José Antonio Fornaris, president of the Pro Press Freedom Association. (Capture)

14ymedio bigger14ymedio, Havana, 27 February 2018 — On Saturday immigration authorities prevented four members of the board of the Pro Press Freedom Association (APLP) from leaving the country. They were headed to Trinidad and Tobago to participate in a journalism workshop, the president of the independent organization, Jose Antonio Fornaris confirmed to 14ymedio.

Julio César Álvarez, Amarilis Cortina, Miriam Herrera and Fornaris themselves unable to board the plane at the José Martí International Airport on their way to Port of Spain, because the each had exit restrictions applied to them. The four activists passed the Caribbean Airlines check-in but they failed to pass the immigration checkpoint.

In the National System of National Identification (SUIN) database, which uses both the Civil Registry and the Directorate of Immigration and Foreigners (DIE), the four appear as “regulated,” although officials in the office of Immigration and Foreigners do not know the reasons, they claimed. “I only follow orders,” one official clarified.

“None of the four had been regulated before,” Fornaris told this newspaper. The members of the APLP plan to file a complaint with the Office of the Prosecutor to demand that they be given the right to exit and enter the country.

“What happened is a clear violation of the Universal Declaration of Human Rights, which states that everyone has the right to leave any country, including their own, and to return to their country,” the independent journalist explains.

Fornaris notes that “in recent days several members of the APLP were summoned by the political police to interviews, in which they received threats of different kinds.”

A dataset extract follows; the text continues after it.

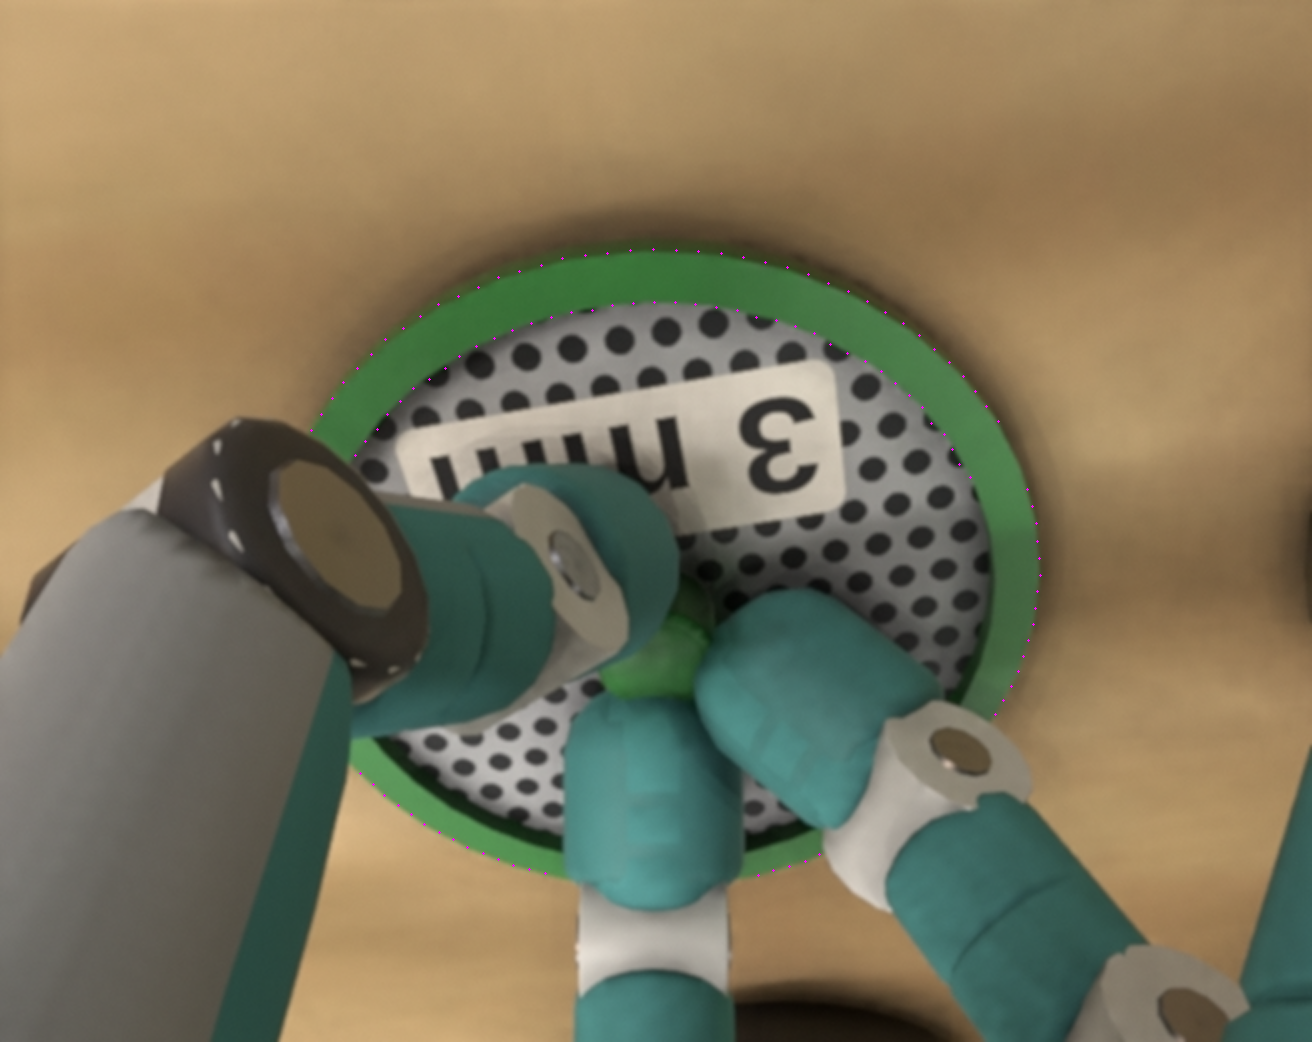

The president of the organization believes that both the police summonses and the current denial of the right to travel are due to the fact that last December the group sent a report to the Human Rights Council of the United Nations (UN) on freedom of the press. in Cuba.

This Saturday, the activists Jacqueline Madrazo Luna and Dora Leonor Mesa Crespo, members of the Citizens for Racial Integration Committee (CIR) who had been invited to participate in the 167th session of the Inter-American Commission on Human Rights, an international body, were also prevented from traveling; they were on their way to a human rights meeting sponsored by the Organization of American States, to be held in Bogotá, Colombia.

What happened with these independent journalists and activists is part of a new tactic used against civil society groups on the island. To the arrests, the confiscation of personal belongings, the raids of their homes and the imposition of judicial charges are added, more and more frequently, travel bans under any pretext.